Pension income splitting requirements

You (the pensioner) may be able to jointly elect with your spouse or common-law partner (the pension transferee) to split your eligible pension income if you meet all of the requirements:

  • you are married or in a common-law partnership with each other in the year and were not, because of a breakdown in your marriage or common-law partnership, living separate and apart from each other at the end of the year and for a period of 90 days or more beginning in the year (see the note below); and
  • you were both residents of Canada on December 31 of the year; or
    • if deceased in the year, resident in Canada on the date of death; or
    • if bankrupt in the year, resident in Canada on December 31 of the year in which the tax year (pre- or post-bankruptcy) ends.
  • you received pension income in the year that qualifies for the pension income amount.

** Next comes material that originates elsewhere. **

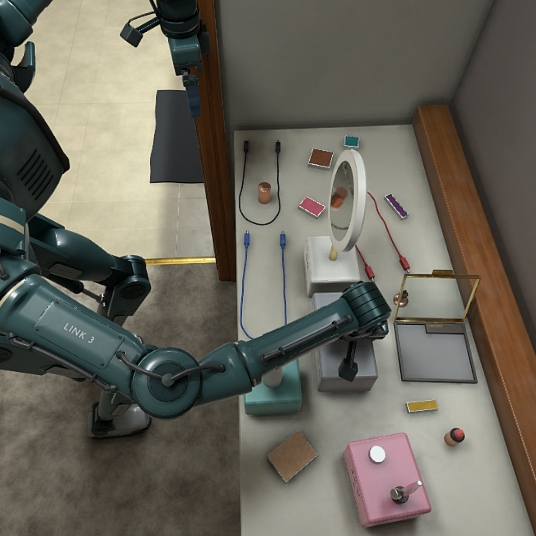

What is eligible pension income?

Eligible pension income is generally the total of the following amounts received by the pensioner in the year (these amounts also qualify for the pension income amount):

  • the taxable part of life annuity payments from a superannuation or pension fund or plan; and
  • if they are received as a result of the death of a spouse or common-law partner, or if the pensioner is 65 years of age or older at the end of the year:
    • annuity and registered retirement income fund (including life income fund) payments;
    • registered retirement savings plan (RRSP) annuity payments; and
    • certain amounts received under a retirement compensation arrangement.

Pension income that is not eligible

The following amounts received by the pensioner are not eligible for pension income splitting:

  • old age security payments;
  • Canada Pension Plan, Quebec Pension Plan;
  • any foreign source pension income that is tax-free in Canada because of a tax treaty that entitles you to claim a deduction at line 256;
  • income from a United States individual retirement account (IRA); or
  • amounts from a RRIF included on line 115 and transferred to an RRSP, another RRIF or an annuity.